MarathonMind wrote:
Yes, it's exactly that. The concept is "energy return" and it's also exactly why the Spira shoe was banned. The spring action of the shoe allows the runner to use less of their own energy. Same action, different materials.
We went over this about two weeks ago in a different thread that you must have missed. Any engineer can tell you that springs come in many forms. For example air springs have been in many Nikes for a long time in the form of air bags. The Zoom Air unit is a airbag that is preloaded by strands of fibers connecting the top and bottom of the bag. Those are real springs just as much as the air springs in my 23 year old mountain bike fork (not new technology!), air springs in truck and car suspensions, steel coil springs, steel or fiberglass leaf springs, and carbon fiber springs.
The Boost material is also a spring. The store displays that compared Boost to EVA using steel balls bouncing on the materials were in many running stores when Boost came out, and you could see the substantial increase in energy return in the Boost. Similar elastomer materials were used in mountain bike forks in the '80s and 90s. This is energy return.

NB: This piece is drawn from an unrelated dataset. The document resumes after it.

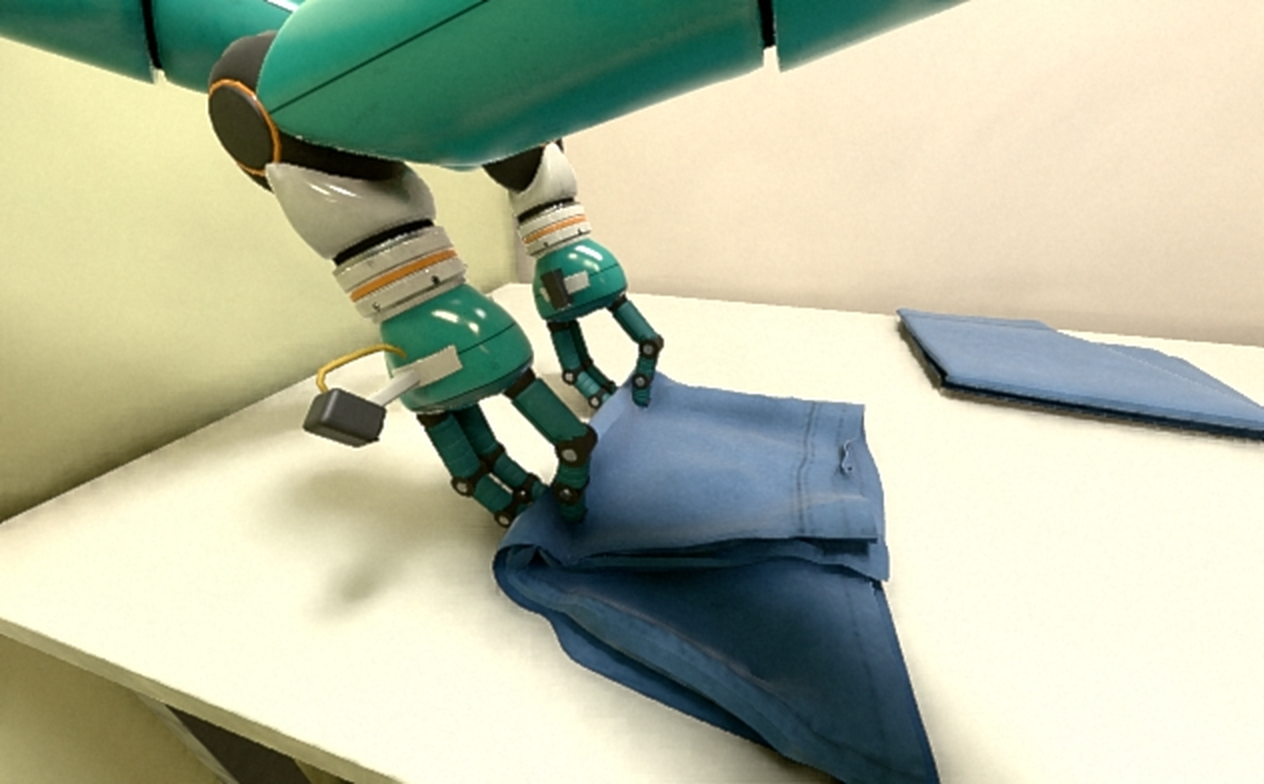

https://youtu.be/0KHqCpC2ODAThe Adidas Boost advantage is so good that most of the top marathon times ever run, including the current WR, were run in the Adios despite the shoe being quite heavy for a race shoe. Now Saucony, Altra, Puma, apparently Nike in this shoe, and some other brands have similar foams.
The "Torsion" plates in some Adidas shoes that go into the forefoot that I already mentioned in this thread are just as much springs as carbon plates.
So there are already springs in many different models of shoes that consumers can go out and buy. The Nike Vaporfly, with its springy foam and carbon plate, is using concepts that are used in other shoes that have been on the market already. Maybe the execution is better, maybe not and it's just a sales job. I'm not a Nike fan, but a shoe that is just an execution of existing concepts that are already in other shoes shouldn't be illegal.